La liberalización de la AP-1 reduce en un 60% el tráfico en la N-1

Los camiones prácticamente han desaparecido de zonas como Pancorbo. /PCR
Los camiones prácticamente han desaparecido de zonas como Pancorbo. / PCR

En apenas tres semanas se ha pasado de picos diarios de hasta 450 vehículos/hora a menos de 150 | El efecto de la liberalización fue inmediato | La antigua AP-1 incrementa sensiblemente el tráfico, sobre todo durante las operaciones especiales de la DGT

Gabriel de la Iglesia
GABRIEL DE LA IGLESIABurgos

Se preveía que la liberalización de la AP-1 a su paso por la povincia supondría un antes y un después para el tráfico en la provincia. Y así ha sido. De hecho, los efectos de la retirada de las barreras de los peajes fueron inmediatos y desde el mismo día 1 de diciembre, la intensidad de tráfico en la N-1 ha descendido radicalmente.
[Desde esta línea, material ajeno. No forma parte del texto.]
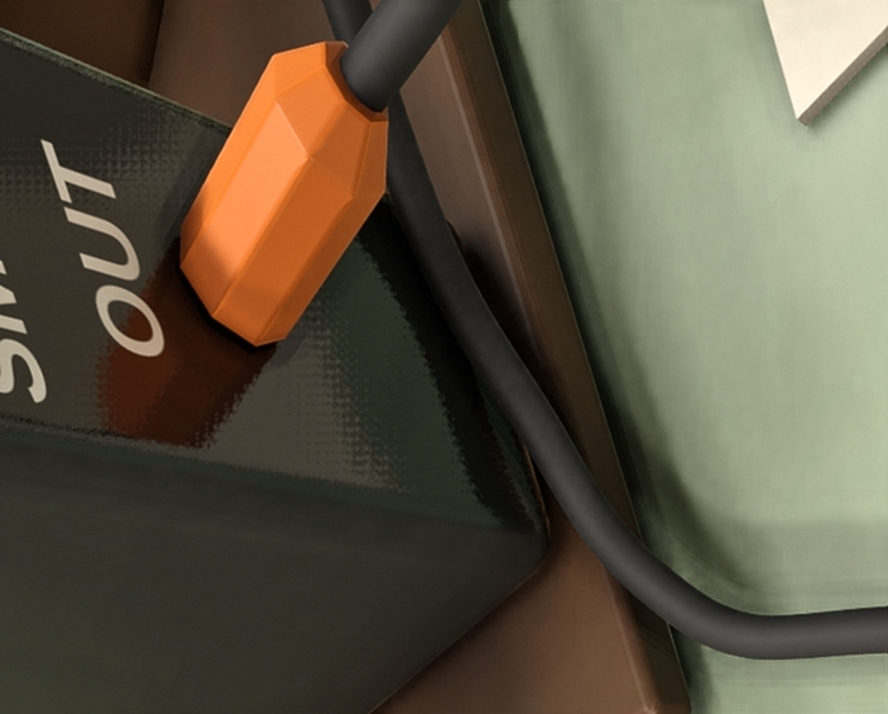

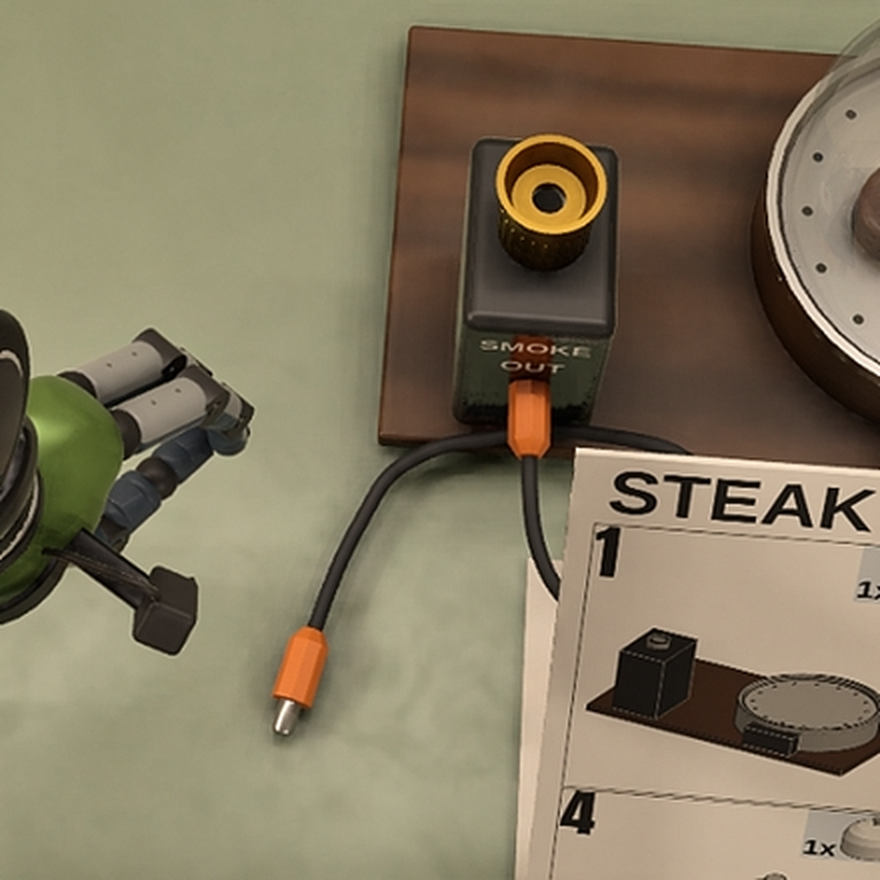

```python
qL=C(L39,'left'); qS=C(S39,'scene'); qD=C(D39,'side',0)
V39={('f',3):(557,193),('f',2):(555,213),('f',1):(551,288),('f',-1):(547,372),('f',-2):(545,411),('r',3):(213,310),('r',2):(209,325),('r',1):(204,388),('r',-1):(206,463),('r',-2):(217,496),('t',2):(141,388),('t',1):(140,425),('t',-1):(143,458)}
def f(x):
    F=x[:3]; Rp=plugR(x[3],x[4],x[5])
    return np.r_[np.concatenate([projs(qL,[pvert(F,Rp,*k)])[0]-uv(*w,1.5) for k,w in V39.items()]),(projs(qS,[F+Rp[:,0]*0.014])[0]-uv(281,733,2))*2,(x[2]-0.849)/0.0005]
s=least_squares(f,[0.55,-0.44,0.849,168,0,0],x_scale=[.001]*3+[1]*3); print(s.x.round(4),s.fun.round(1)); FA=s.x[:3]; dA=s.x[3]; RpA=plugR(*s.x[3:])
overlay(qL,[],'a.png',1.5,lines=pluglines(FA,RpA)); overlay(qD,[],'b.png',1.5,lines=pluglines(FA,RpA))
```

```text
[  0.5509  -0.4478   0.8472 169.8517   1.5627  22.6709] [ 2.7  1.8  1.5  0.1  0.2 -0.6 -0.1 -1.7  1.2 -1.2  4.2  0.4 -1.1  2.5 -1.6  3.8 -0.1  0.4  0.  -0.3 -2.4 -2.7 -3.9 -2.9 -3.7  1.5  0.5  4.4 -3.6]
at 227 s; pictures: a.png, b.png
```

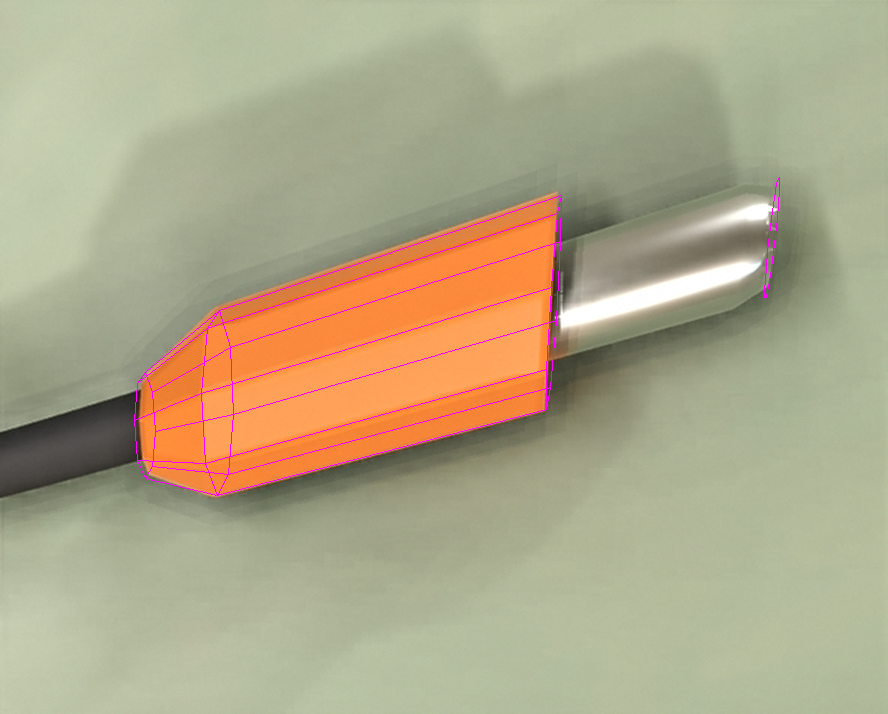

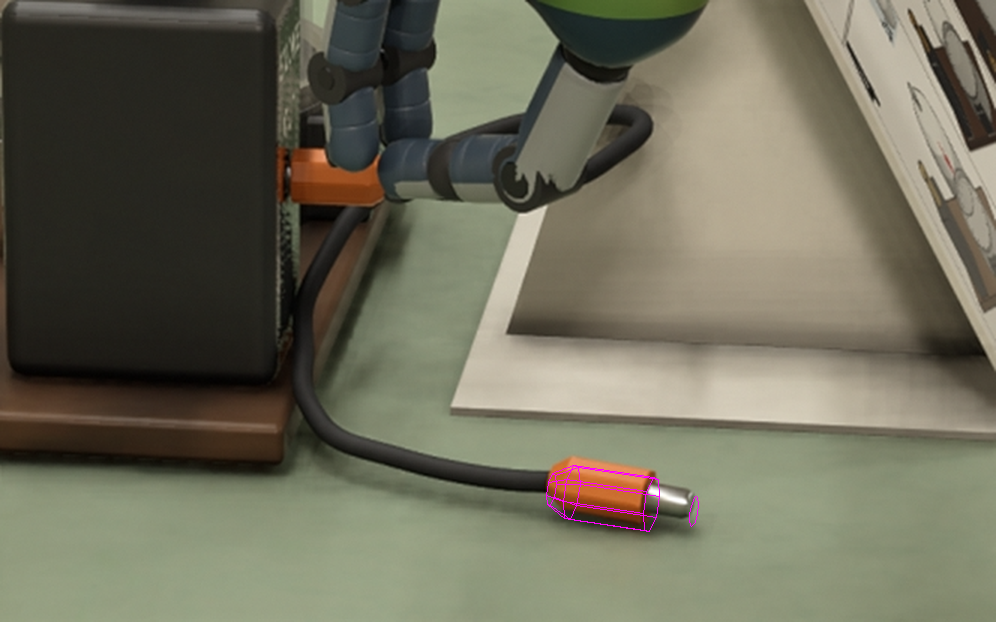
Los datos de la Dirección General de Tráfico (CGT) hablan por sí mismos. Antes de la liberalización de la autopista, las cámaras instaladas a lo largo de la vía registraban intensidades que alcanzaban picos diarios de hasta 450 vehículos por hora, buena parte de ellos pesados. Hoy en día, la fotografía de situación es bien distinta, con intensidades que oscilan entre los 100 y los 150 vehículos por hora como máximo. Es decir, el tráfico por la N-1 se ha desplomado en más de 60% respecto a hace apenas tres semanas.

Además, a diferencia de lo que ocurre en otras vías, el tráfico en la carretera nacional se ha estabilizado. Esto es, que presenta prácticamente las mismas intensidades todos los días, sean festivos o no, algo que no ocurría antes, cuando los camiones ocupaban buena parte de la vía.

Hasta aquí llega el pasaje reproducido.